My only issue has been figuring out whether you want to lean into the party mechanic or not, but it seems like a fine place to start brewing. Like I said in Fact or Fiction last week, I’m skeptical of the party mechanic at large, but Archpriest of Iona and Tajuru Paragon are good cards.


Nighthawk Scavenger

Yet again Nighthawk Scavenger somehow doesn’t make the cut, this time because I don’t like how it lines up with your early Pathway choices to produce double black on Turn 3. It is a Rogue and you could use more of those, but I think it’s a big stretch to add this one.

Lavabrink Venturer

Lavabrink Venturer has been secretly great in Standard for a while, and it seems absurd with Nissa. It’s comically hard to kill the first time; what makes you think it is beatable the second time around as a 5/5?

Lotus Cobra Garruk's Harbinger Questing Beast

If you choose not to join the party, I think the most exciting option is moving towards the green threats that are left in the wash of Mono-Green Aggro losing Pelt Collector and Barkhide Troll. The manabase probably adds a couple of copies of Temple of Malady, and all these lists are waiting on the potential Golgari mythic untapped spell-lands, but this brings the deck really closely in line with the original Khans of Tarkir-era Abzan Aggro on per card quality. You might even stumble into playing Garruk, Cursed Huntsman the way that deck played Elspeth, Sun’s Champion.

This deck could also be just Golgari, but the white mana is so free off Pathways and the mono-green two-drops are so sketchy that I don’t see it.

Nissa Outside of Standard

After exploring most of the Nissa shells in Zendikar Rising Standard, the question immediately becomes, is it good enough for formats outside of it?

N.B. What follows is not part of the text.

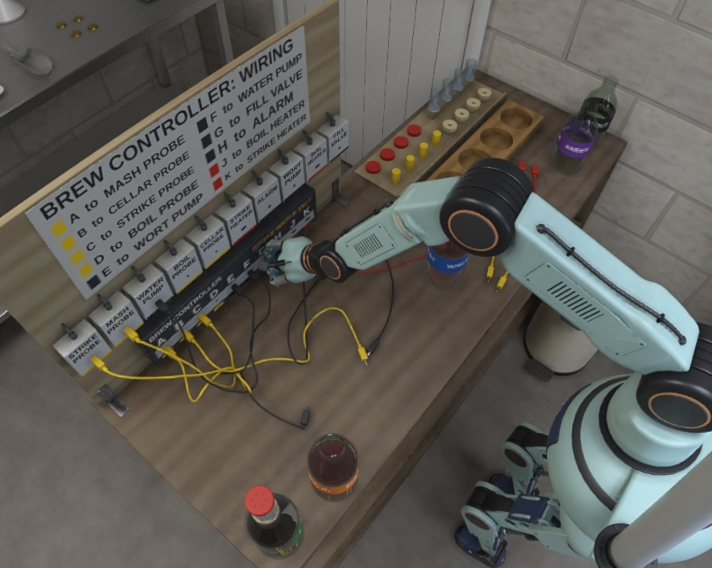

Wooded Foothills Wrenn and Six

I would expect Modern Jund decks to at least try Nissa as a sideboard card. It’s a mana cheaper than the typical mirror-breaker planeswalkers and pairs well with current Jund staples Wrenn and Six and Seasoned Pyromancer. I wouldn’t expect this slot to stick as long as Uro remains the dominant midrange strategy as opposed to Overgrown Tomb mirrors, but if that changes Nissa might see fringe play.

Niv-Mizzet Reborn

Nissa seems perfect for Five Color Niv-Mizzet, especially since Niv-Mizzet Reborn triggers on a reanimation. The biggest issue for Nissa might be that the other Golgari cards are so good and it might be competing for real space despite the often-singleton nature of Niv-Mizzet Reborn decks.

Satyr Wayfinder Tireless Tracker Traverse the Ulvenwald

Nissa is an arbitrarily fine card in the Pioneer Sultai Midrange decks, but it doesn’t solve the core issue those decks have. They are just outsized by every other midrange deck: Jeskai Lukka, Mono-Green Devotion, Temur Reclamation, and Five-Color Niv-Mizzet. If you start turning your deck aggressive to go under those decks, why are you playing Nissa and not Mono-Black Aggro?

Priest of Forgotten Gods Phyrexian Tower Bolas's Citadel

Nissa seems perfect for Historic Sacrifice strategies. The math is the same as Solemn Simulacrum or Llanowar Visionary in the Standard deck: a ramp spell that pushes towards Bolas’s Citadel and provides good value sacrifice fodder. In this case you get to turn lands into Priest of Forgotten Gods fuel, which seems like a good use of resources.

Nissa of Shadowed Boughs isn’t a format-warping 2019 planeswalker, but it will see widespread play. It hits right in the middle of good rate, good immediate options, and rapidly threatening game-ending value going longer. What more can you ask for?